Paleoclimatologists James Zachos and Ellen Thomas have been honored this Wednesday with a BBVA Foundation Frontiers of Knowledge Award for their discovery of one. Green House Effect from 56 million years ago which allows us to predict the effects of current global warming. According to a statement the jury valued the “significant contribution” to the discovery of the so-called Paleocene-Eocene Thermal Maximum (PETM), “an important natural event in the fossil record that provides a powerful analogy to anthropogenic climate change.” BBVA From the Foundation.
Upon learning of the decision, Zachos indicated that he considered the PETM to be “the best geological analogy of current climate change”. The scientist pointed out that the discovery has been an important natural experiment to validate and delimit the models used today to predict the future development of climate.
Zachos, a scientist at the University of California at Santa Cruz (USA) and Thomas of Yale University and Wesleyan University (also in the USA), identified an anomalous episode in the planet’s history in the 1990s, in which massive emissions of carbon dioxide (CO₂) – one of the main causes of the current warming of the planet – was produced by natural causes. This event led to an increase in global temperature between 5 and 6 °C. This episode acidified the oceans and caused the greatest extinction of deep sea creatures in the history of the planet.
The findings on the so-called Paleocene–Eocene Thermal Maximum, which occurred 56 million years ago, have served to verify theoretical models of global warming and to demonstrate “the potential impact of severe disturbances” in the planet’s climate, such as the present. being caused by human activity.

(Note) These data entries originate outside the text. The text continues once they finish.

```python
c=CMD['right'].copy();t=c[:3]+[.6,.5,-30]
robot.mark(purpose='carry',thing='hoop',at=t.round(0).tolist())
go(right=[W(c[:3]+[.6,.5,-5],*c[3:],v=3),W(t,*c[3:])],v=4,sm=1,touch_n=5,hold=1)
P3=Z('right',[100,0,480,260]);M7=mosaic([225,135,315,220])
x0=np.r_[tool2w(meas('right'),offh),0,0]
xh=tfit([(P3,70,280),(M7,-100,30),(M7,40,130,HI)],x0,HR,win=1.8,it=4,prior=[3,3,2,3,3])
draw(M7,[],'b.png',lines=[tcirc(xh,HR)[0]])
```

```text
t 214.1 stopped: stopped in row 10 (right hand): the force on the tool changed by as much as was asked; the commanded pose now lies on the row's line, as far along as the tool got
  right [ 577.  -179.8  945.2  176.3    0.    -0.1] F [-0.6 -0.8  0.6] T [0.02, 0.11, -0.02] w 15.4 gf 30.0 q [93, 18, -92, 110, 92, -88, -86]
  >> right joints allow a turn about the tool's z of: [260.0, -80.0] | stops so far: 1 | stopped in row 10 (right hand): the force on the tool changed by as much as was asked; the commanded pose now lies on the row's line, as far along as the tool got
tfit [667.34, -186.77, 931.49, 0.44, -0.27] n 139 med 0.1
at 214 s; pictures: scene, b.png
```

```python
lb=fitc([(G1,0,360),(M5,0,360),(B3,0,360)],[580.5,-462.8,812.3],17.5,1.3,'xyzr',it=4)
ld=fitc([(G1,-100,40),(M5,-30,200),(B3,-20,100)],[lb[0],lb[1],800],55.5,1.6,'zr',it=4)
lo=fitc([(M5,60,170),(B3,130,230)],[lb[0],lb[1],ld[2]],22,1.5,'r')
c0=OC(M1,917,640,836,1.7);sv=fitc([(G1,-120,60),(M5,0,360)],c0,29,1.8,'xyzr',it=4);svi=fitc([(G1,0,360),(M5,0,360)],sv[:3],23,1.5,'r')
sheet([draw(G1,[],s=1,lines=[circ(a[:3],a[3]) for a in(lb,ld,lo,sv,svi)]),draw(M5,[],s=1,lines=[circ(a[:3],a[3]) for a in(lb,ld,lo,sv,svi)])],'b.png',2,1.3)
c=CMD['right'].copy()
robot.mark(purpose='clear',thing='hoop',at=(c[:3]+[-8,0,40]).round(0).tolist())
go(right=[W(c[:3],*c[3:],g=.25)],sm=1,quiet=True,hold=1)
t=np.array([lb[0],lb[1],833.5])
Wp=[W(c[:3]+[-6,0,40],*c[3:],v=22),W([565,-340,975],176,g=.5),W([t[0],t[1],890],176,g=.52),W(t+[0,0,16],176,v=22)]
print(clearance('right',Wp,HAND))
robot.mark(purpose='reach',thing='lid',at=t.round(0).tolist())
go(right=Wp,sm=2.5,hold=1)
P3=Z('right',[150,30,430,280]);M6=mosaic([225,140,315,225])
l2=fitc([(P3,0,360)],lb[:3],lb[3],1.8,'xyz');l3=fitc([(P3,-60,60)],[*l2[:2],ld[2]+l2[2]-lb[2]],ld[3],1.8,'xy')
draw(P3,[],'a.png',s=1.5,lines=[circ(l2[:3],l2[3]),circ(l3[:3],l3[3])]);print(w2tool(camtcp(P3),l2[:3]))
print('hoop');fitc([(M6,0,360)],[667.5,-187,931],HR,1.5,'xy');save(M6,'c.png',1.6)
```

Petty was discovered during an ocean drilling expedition in Antarctica in which Thomas participated. He discovered “considerable changes in the organisms living on the bottom of the sea”. Although this extinction was already documented in some scientific articles, Thomas was the first to analyze it in detail and, above all, to attribute its origin to a change on a global scale at the boundary between the Paleocene and Eocene. . Definitive confirmation of the phenomenon came a little later thanks to the investigations of Zachos, who analyzed terrestrial sediments obtained in Wyoming (USA). “Suddenly, all the pieces started fitting together like a puzzle, and they were also consistent with the theory of the greenhouse effect”, highlighted Winner.
According to the award-winning paleontologist, the impact of that event in the past “should serve as a warning to reduce current greenhouse gas emissions and thus avoid worst-case scenarios of global warming, such as sea level rise, floods, droughts, extreme climate episodes and loss of biodiversity”.